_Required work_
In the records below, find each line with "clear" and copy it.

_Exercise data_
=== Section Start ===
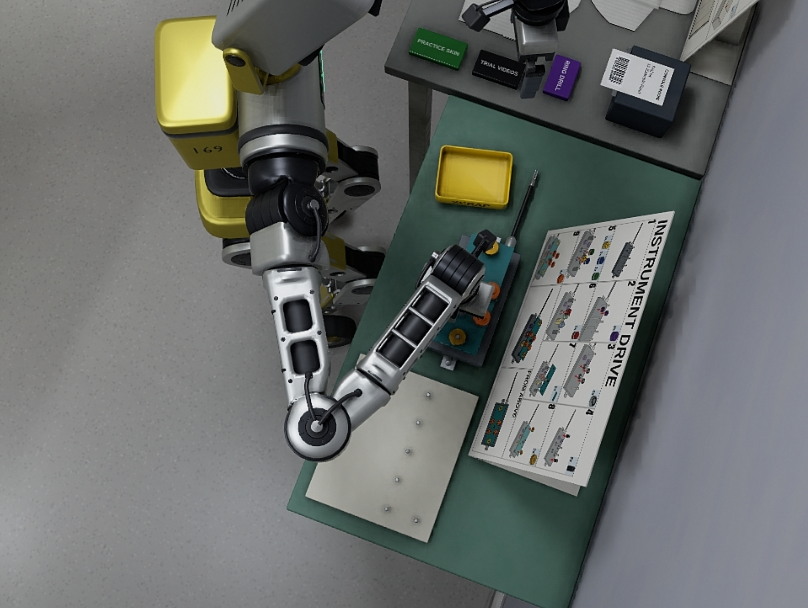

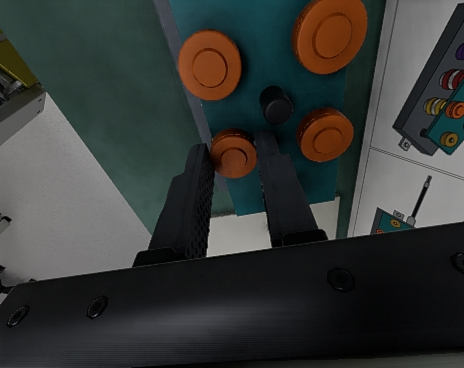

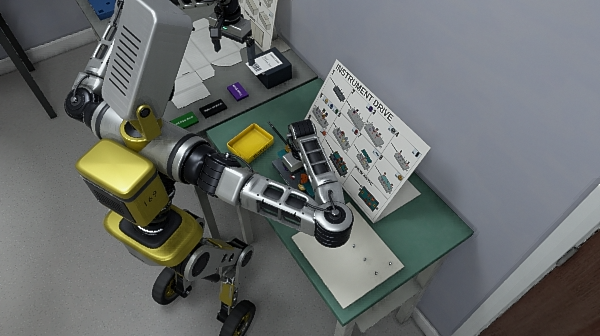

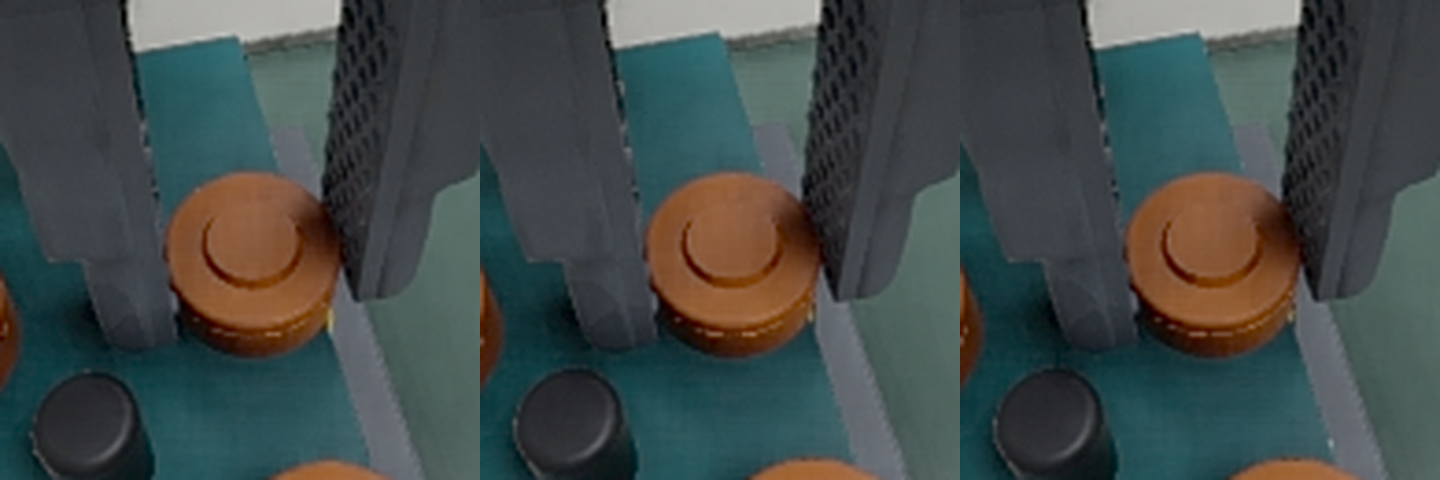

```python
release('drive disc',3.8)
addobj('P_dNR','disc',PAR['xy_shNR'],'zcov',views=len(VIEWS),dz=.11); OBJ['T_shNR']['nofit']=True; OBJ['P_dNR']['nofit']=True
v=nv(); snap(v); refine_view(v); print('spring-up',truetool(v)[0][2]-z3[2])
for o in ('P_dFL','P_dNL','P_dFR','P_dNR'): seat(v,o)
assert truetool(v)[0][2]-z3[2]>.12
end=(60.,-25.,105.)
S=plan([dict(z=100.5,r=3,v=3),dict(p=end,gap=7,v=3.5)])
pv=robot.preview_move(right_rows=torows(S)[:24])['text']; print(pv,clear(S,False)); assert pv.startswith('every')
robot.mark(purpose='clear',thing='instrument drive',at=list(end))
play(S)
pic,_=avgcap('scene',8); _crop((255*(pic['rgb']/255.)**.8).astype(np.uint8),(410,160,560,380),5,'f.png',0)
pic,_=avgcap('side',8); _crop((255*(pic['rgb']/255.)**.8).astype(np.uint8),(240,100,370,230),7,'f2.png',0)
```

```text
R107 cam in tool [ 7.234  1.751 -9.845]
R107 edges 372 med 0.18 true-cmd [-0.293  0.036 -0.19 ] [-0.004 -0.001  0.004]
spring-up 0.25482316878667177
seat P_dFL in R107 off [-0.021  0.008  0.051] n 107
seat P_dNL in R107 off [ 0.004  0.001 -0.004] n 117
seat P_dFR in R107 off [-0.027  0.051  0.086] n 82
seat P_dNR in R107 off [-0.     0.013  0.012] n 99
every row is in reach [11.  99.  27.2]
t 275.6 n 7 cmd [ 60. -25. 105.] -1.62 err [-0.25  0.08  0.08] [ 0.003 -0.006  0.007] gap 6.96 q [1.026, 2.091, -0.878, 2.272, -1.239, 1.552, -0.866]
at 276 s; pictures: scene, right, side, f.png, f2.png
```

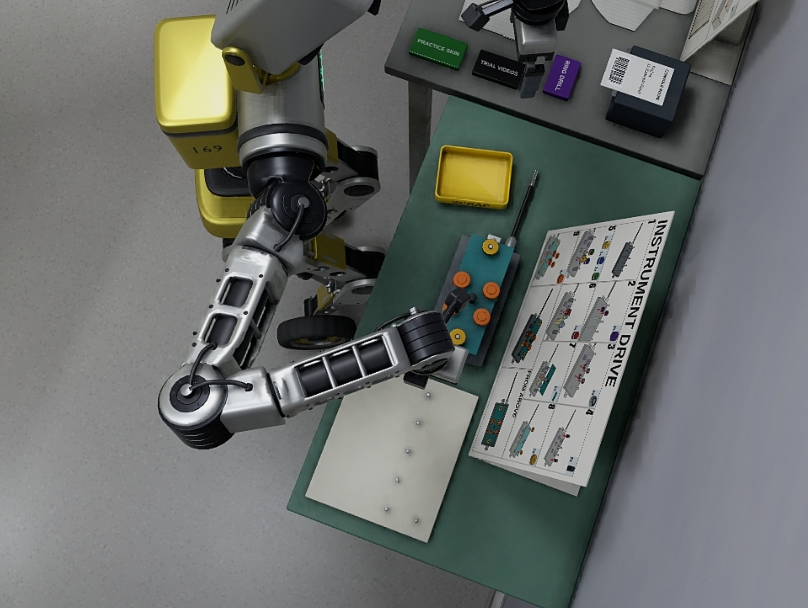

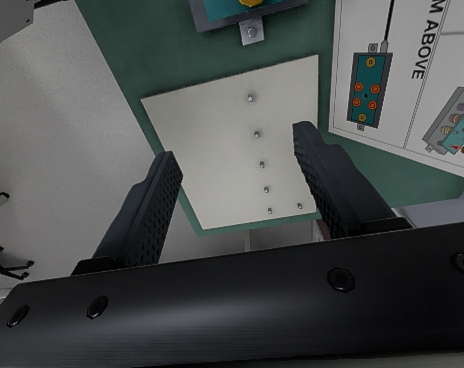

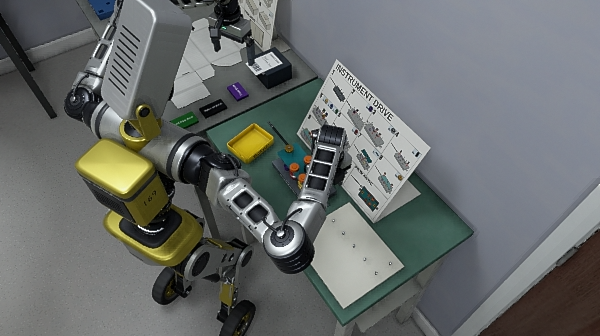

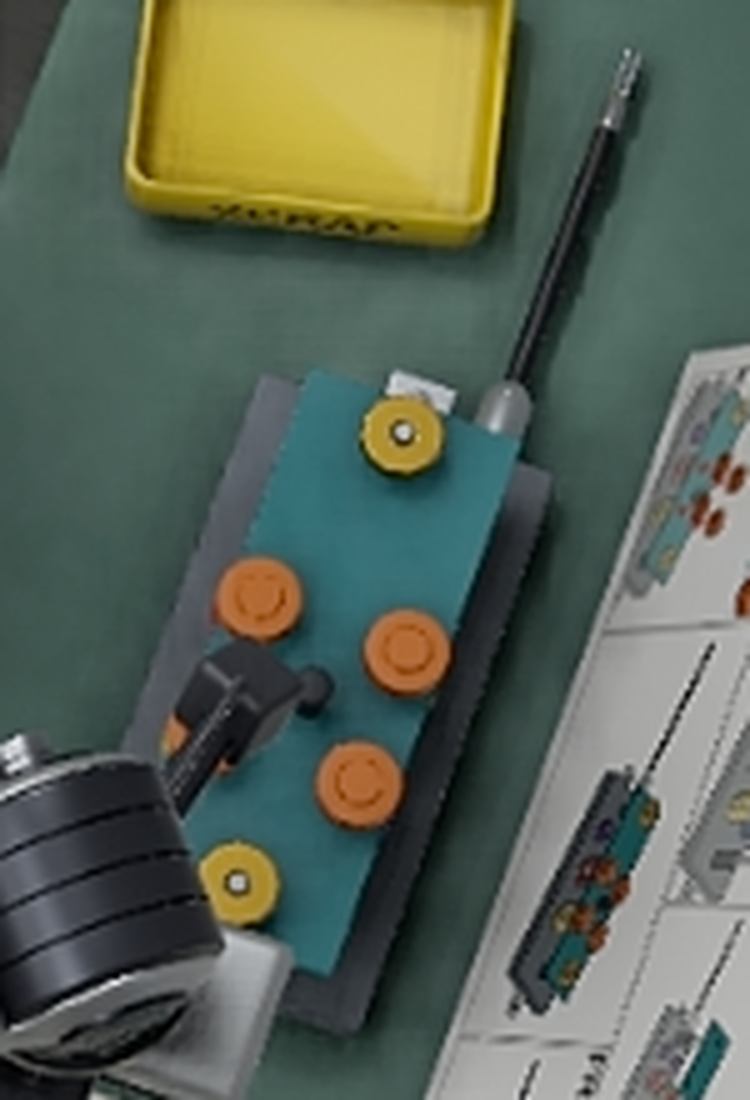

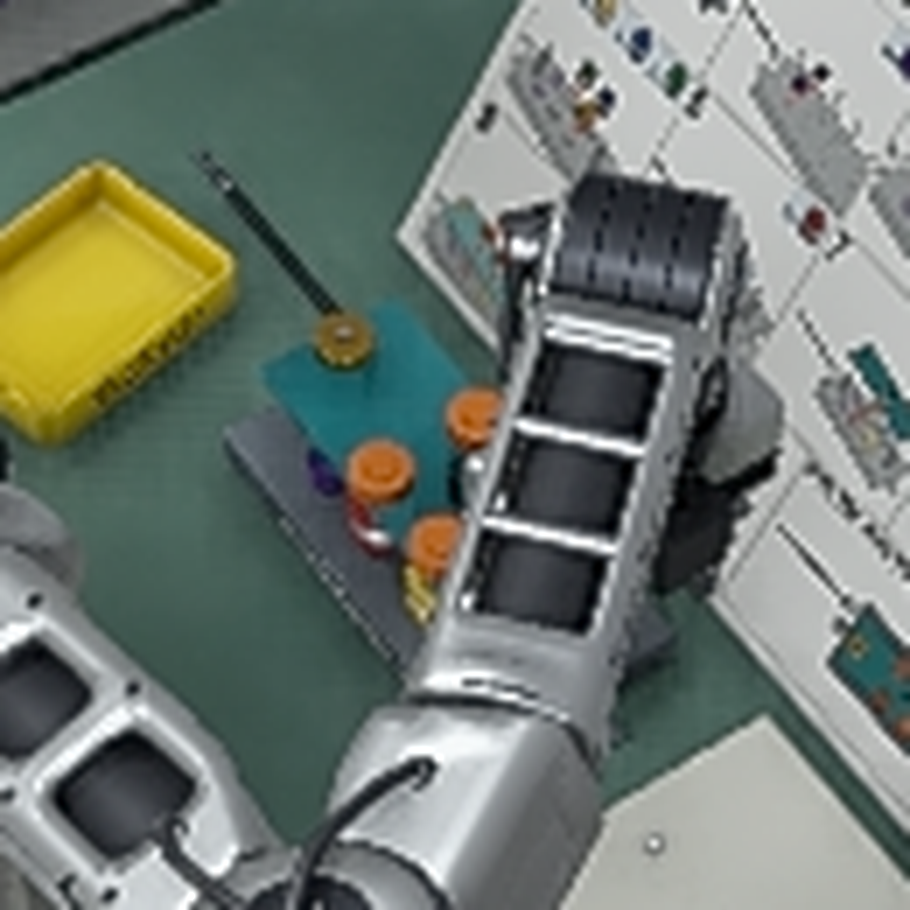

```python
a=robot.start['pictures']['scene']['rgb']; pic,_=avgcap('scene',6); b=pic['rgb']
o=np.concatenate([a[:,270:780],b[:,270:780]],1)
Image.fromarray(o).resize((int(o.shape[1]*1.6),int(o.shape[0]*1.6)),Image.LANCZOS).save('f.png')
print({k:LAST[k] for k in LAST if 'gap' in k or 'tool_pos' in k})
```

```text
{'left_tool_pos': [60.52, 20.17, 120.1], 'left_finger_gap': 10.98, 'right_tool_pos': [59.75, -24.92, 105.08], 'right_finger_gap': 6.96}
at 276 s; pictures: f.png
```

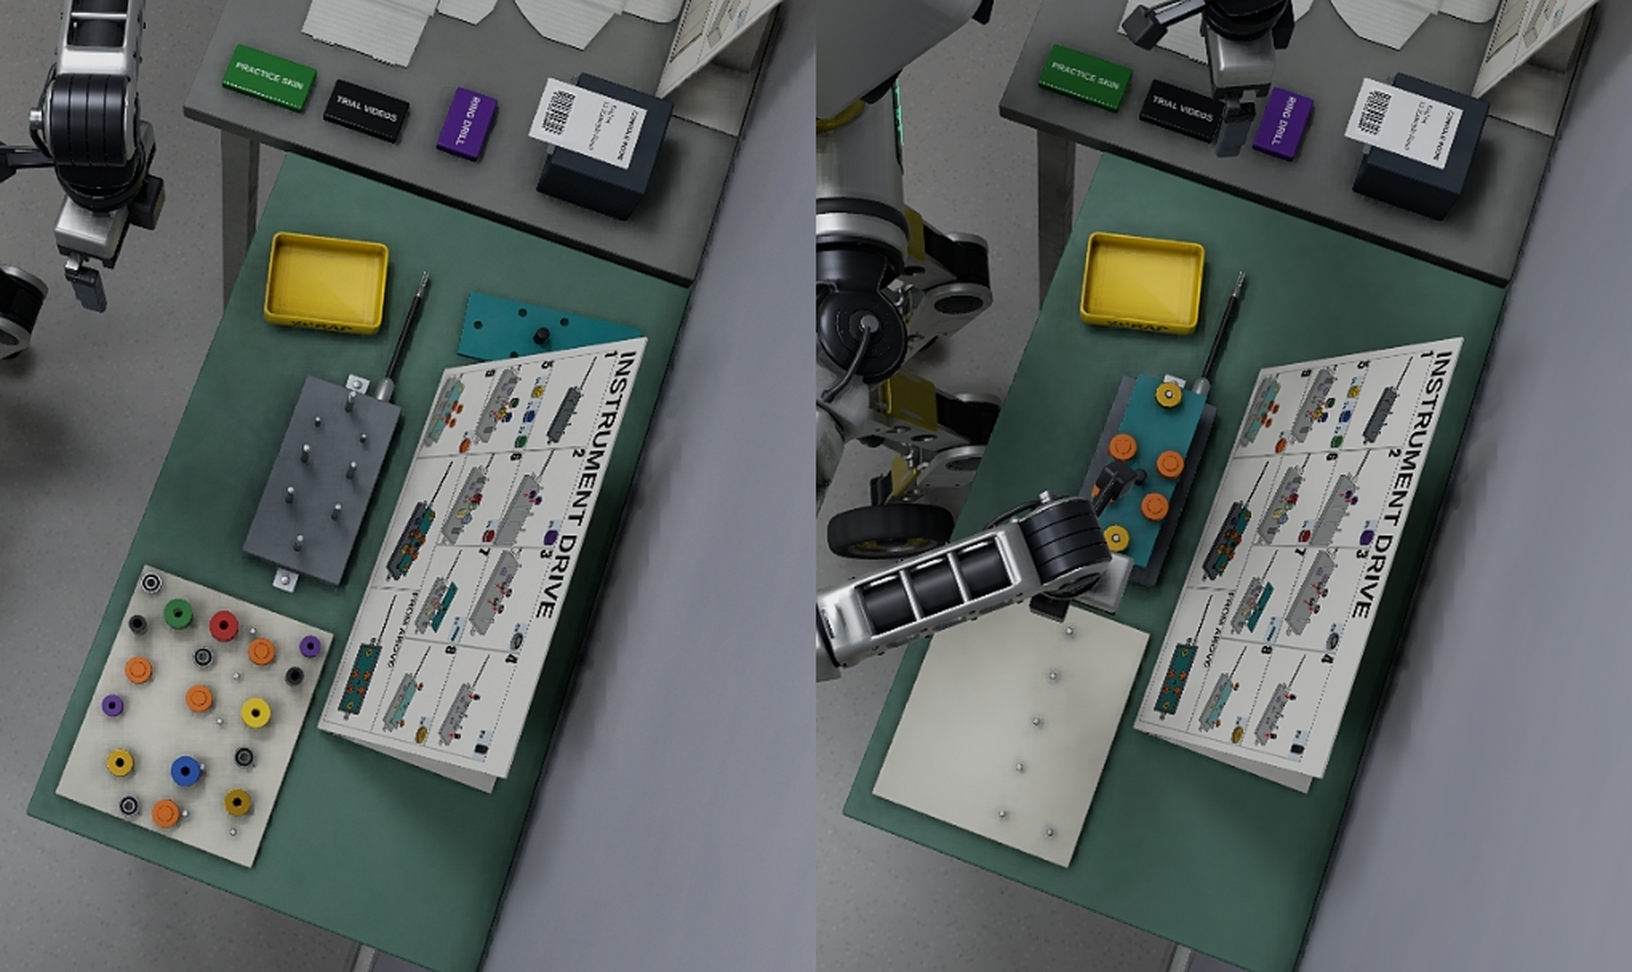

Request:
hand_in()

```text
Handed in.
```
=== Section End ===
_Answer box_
pv=robot.preview_move(right_rows=torows(S)[:24])['text']; print(pv,clear(S,False)); assert pv.startswith('every')
robot.mark(purpose='clear',thing='instrument drive',at=list(end))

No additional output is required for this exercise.